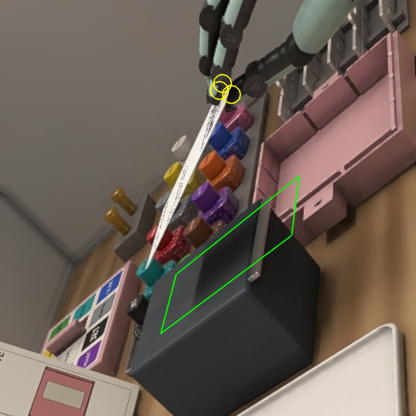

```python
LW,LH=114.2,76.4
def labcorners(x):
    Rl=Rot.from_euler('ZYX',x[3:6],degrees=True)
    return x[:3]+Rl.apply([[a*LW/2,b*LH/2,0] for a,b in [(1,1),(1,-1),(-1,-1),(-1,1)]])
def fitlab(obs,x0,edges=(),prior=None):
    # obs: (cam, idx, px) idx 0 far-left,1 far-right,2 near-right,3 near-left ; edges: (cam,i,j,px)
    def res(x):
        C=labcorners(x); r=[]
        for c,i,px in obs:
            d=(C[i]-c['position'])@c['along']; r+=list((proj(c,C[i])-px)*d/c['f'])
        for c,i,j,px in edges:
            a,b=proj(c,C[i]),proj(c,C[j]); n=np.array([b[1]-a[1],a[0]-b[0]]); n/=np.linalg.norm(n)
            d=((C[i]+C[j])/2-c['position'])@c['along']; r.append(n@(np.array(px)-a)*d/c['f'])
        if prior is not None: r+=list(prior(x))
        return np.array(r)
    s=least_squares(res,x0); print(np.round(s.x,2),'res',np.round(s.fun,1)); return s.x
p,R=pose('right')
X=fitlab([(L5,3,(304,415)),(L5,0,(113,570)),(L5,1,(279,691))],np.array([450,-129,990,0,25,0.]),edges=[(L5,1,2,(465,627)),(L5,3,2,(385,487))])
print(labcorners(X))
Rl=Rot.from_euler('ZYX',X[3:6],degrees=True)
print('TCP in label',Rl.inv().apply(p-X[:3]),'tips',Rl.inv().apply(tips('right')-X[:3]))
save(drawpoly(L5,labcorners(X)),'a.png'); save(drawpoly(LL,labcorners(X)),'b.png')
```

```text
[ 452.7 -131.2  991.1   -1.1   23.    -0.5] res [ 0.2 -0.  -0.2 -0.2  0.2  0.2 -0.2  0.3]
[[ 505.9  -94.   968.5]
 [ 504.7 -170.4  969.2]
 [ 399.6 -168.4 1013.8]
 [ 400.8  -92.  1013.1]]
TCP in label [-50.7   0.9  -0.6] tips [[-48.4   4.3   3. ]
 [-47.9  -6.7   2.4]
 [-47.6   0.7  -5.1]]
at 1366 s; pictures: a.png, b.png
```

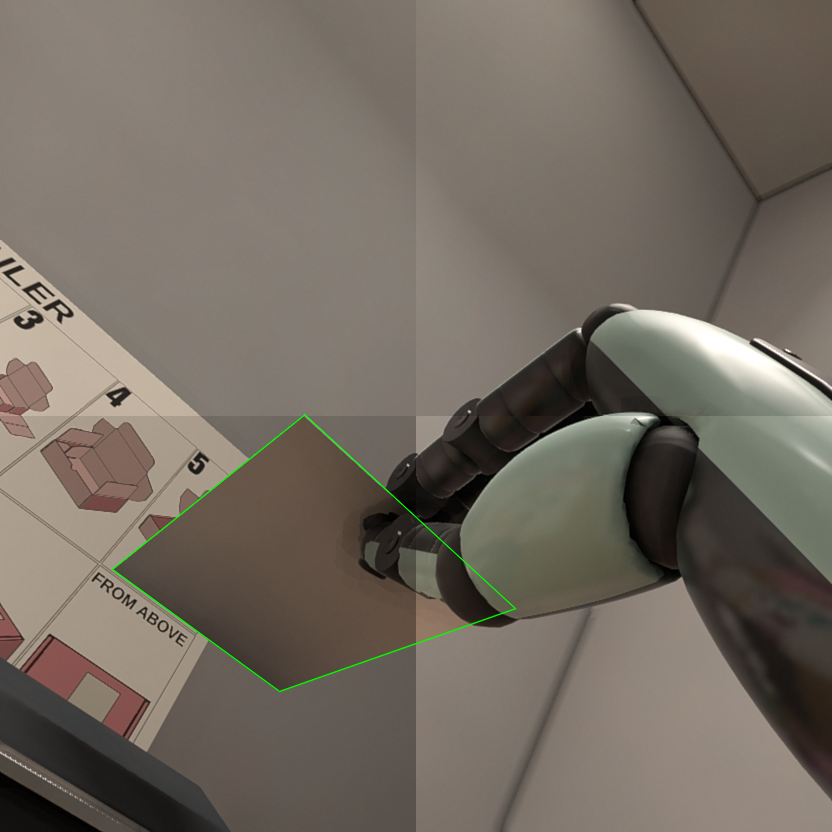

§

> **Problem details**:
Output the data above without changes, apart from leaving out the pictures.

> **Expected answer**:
```python
LW,LH=114.2,76.4
def labcorners(x):
    Rl=Rot.from_euler('ZYX',x[3:6],degrees=True)
    return x[:3]+Rl.apply([[a*LW/2,b*LH/2,0] for a,b in [(1,1),(1,-1),(-1,-1),(-1,1)]])
def fitlab(obs,x0,edges=(),prior=None):
    # obs: (cam, idx, px) idx 0 far-left,1 far-right,2 near-right,3 near-left ; edges: (cam,i,j,px)
    def res(x):
        C=labcorners(x); r=[]
        for c,i,px in obs:
            d=(C[i]-c['position'])@c['along']; r+=list((proj(c,C[i])-px)*d/c['f'])
        for c,i,j,px in edges:
            a,b=proj(c,C[i]),proj(c,C[j]); n=np.array([b[1]-a[1],a[0]-b[0]]); n/=np.linalg.norm(n)
            d=((C[i]+C[j])/2-c['position'])@c['along']; r.append(n@(np.array(px)-a)*d/c['f'])
        if prior is not None: r+=list(prior(x))
        return np.array(r)
    s=least_squares(res,x0); print(np.round(s.x,2),'res',np.round(s.fun,1)); return s.x
p,R=pose('right')
X=fitlab([(L5,3,(304,415)),(L5,0,(113,570)),(L5,1,(279,691))],np.array([450,-129,990,0,25,0.]),edges=[(L5,1,2,(465,627)),(L5,3,2,(385,487))])
print(labcorners(X))
Rl=Rot.from_euler('ZYX',X[3:6],degrees=True)
print('TCP in label',Rl.inv().apply(p-X[:3]),'tips',Rl.inv().apply(tips('right')-X[:3]))
save(drawpoly(L5,labcorners(X)),'a.png'); save(drawpoly(LL,labcorners(X)),'b.png')
```

```text
[ 452.7 -131.2  991.1   -1.1   23.    -0.5] res [ 0.2 -0.  -0.2 -0.2  0.2  0.2 -0.2  0.3]
[[ 505.9  -94.   968.5]
 [ 504.7 -170.4  969.2]
 [ 399.6 -168.4 1013.8]
 [ 400.8  -92.  1013.1]]
TCP in label [-50.7   0.9  -0.6] tips [[-48.4   4.3   3. ]
 [-47.9  -6.7   2.4]
 [-47.6   0.7  -5.1]]
at 1366 s; pictures: a.png, b.png
```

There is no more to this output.